Prawie otarł się o świętość i prawie założył mundur. Ostatecznie jednak półtora roku temu został dyrektorem Muzeum Marynarki Wojennej w Gdyni. Gościem Piotra Jaconia w Gdyni Głównej Osobistej był Tomasz Miegoń, rodowity gdynianin, miłośnik armat i zabytkowych jednostek pływających.
Niecodzienna historia wiąże się z jego ulubionym muzealnym eksponatem. To kuter pościgowy Batory. Pierwotnie należał do Straży Granicznej. Dzięki niemu powstrzymywano kontrabandy alkoholu za granicę. Jak mówił gość Piotra Jaconia, pomysłowość przemytników nie miała granic. – Któryś z nich, udając się niewielkim statkiem na drugą część Bałtyku wlał spirytus do instalacji grzewczej, która była w formie kaloryferów. Nie przewidział jednego. Rdza wewnątrz instalacji zabarwiła spirytus na brązowo. Przemytnicy nie przejęli się tym zbytnio i oferowali go jako tak zwany polski koniak, opowiadał Tomasz Miegoń.
Dyrektor Muzeum Marynarki Wojennej w Gdyni niemal otarł się o świętość. Ma w rodzinie dwóch błogosławionych. Pierwszy to ksiądz Władysław Miegoń, kapelan Marynarki Wojennej.

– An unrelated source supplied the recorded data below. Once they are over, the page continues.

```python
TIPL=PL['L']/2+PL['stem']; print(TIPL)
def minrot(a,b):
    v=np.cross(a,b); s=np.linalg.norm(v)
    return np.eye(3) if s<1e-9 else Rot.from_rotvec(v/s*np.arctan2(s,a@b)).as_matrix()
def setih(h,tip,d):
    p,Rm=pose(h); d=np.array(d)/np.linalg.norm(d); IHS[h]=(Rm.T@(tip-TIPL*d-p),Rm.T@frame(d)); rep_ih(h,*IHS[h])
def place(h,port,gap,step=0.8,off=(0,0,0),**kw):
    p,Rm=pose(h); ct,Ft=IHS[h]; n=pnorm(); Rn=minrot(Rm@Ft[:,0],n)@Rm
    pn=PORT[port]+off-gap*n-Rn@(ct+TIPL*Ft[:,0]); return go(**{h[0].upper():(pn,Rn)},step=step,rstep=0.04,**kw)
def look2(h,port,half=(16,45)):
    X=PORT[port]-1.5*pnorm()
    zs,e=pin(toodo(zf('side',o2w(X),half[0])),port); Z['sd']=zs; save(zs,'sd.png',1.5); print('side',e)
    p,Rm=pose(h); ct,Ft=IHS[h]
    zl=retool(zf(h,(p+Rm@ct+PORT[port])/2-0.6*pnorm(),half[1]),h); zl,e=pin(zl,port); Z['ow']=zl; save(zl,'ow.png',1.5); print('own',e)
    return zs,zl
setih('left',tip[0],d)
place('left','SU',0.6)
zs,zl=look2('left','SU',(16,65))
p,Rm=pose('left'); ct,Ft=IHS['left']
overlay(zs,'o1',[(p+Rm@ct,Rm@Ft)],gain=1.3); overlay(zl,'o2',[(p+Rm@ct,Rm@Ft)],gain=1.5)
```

Drugim włączonym w poczet błogosławionych jest jego wuj, ksiądz Antoni Rewera, profesor seminarium duchownego w Sandomierzu. – Zostali beatyfikowani przez Jana Pawła II w 1999 roku. Ojciec Święty mówił o nich dużo dobrych rzeczy. Pamiętam tę uroczystość, to było olbrzymie przeżycie i wzruszenie dla mnie i rodziny, wspominał.
Tomasz Miegoń jest z pewnych względów wyjątkowym szefem, bowiem po raz pierwszy cywil został dyrektorem Muzeum Marynarki Wojennej. – Nigdy nie przypuszczałem, że będę zajmował takie zaszczytne stanowisko, chociaż przyznaję, że było to moje marzenie, mówił Piotrowi Jaconiowi.